Identifying Structural Domains of Super-cooled Water Confined in Mesoporous Silica Gel via FTIR Spectroscopy

The structure and properties of deeply super-cooled water have intrigued researchers for many years, and confinement within mesoscopic pores has emerged as a common strategy to study the properties of liquid water in this temperature range. Here, we monitor the FTIR spectrum of HOD as a probe of the structure of super-cooled water confined in mesoporous silica gel. The range of pore sizes investigated spans a reported transition in pore-filling mechanism from axial pore filling, condensation in the full pore followed by extension of the filled section, to radial pore filling where surface layers thicken until full condensation occurs.
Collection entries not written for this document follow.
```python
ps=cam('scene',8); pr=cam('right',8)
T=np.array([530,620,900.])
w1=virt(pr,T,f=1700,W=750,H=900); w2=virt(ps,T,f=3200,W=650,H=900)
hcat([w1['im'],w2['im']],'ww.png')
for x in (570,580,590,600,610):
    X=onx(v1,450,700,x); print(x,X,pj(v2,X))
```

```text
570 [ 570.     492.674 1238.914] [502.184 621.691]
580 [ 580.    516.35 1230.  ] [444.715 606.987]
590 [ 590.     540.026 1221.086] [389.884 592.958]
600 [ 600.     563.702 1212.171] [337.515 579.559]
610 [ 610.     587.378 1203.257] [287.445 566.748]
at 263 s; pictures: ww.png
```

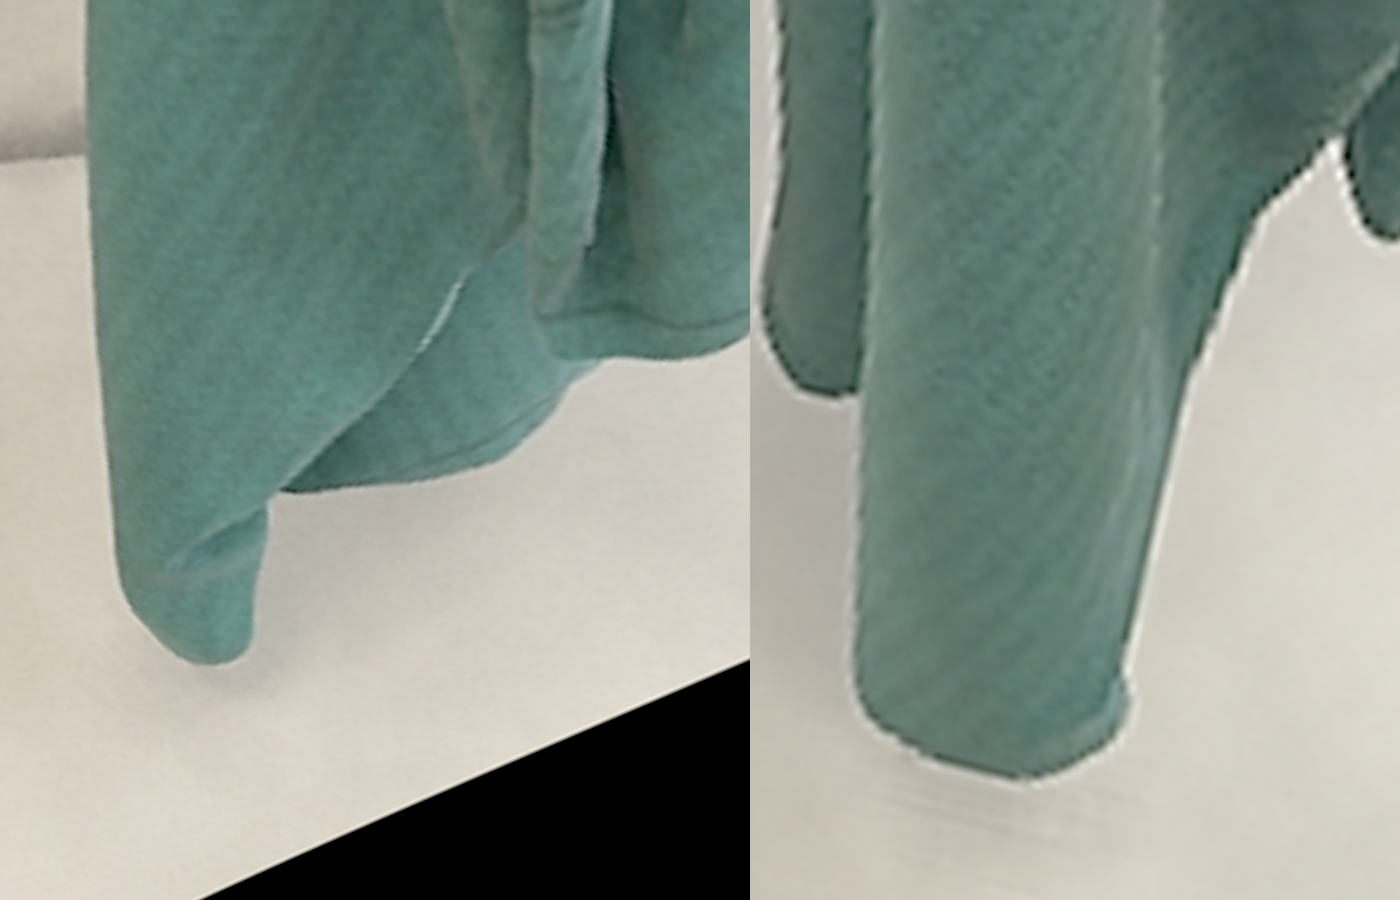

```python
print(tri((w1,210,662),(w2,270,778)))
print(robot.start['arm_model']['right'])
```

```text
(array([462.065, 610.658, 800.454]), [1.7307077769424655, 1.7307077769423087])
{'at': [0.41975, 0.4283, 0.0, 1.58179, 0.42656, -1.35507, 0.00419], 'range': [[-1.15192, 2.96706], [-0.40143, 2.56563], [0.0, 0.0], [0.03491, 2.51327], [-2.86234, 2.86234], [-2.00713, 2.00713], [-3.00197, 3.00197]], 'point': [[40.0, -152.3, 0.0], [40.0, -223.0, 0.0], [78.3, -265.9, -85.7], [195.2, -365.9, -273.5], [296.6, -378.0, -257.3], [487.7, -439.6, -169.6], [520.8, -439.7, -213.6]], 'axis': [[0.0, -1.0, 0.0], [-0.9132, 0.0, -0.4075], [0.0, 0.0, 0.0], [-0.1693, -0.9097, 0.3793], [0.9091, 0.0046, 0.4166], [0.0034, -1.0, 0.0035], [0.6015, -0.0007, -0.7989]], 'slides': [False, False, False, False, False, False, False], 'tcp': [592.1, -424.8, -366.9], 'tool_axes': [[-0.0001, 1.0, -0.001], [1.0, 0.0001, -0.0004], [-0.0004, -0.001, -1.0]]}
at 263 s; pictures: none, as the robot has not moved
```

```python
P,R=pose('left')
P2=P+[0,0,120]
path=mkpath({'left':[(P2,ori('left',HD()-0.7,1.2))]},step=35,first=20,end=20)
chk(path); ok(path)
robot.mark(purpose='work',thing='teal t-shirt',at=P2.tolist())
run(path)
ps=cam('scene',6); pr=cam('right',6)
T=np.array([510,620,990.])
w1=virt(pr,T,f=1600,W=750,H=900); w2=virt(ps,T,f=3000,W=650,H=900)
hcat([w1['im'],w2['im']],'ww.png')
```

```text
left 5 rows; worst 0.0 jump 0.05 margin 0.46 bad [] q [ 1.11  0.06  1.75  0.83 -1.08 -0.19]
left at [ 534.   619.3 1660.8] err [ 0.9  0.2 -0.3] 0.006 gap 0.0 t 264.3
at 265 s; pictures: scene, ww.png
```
In the super-cooled range the influence of pore size on the local structure of water was apparent. Evidence of an LDL-like phase with a broad liquid-like OD peak near 2435 cm^-1 was observed in all pore sizes except the smallest pores, 2.2 nm (in contrast to MCM-41 where LDL phase was reported in narrower pores). We explain our findings based on disorder along the pores which limits cooperative interactions of the hydrogen bond network that are required for conversion to an LDL-like phase. This work demonstrates that the occurrence of a liquid-liquid phase transition for water confined in mesoporous materials strongly depends on the pore morphology.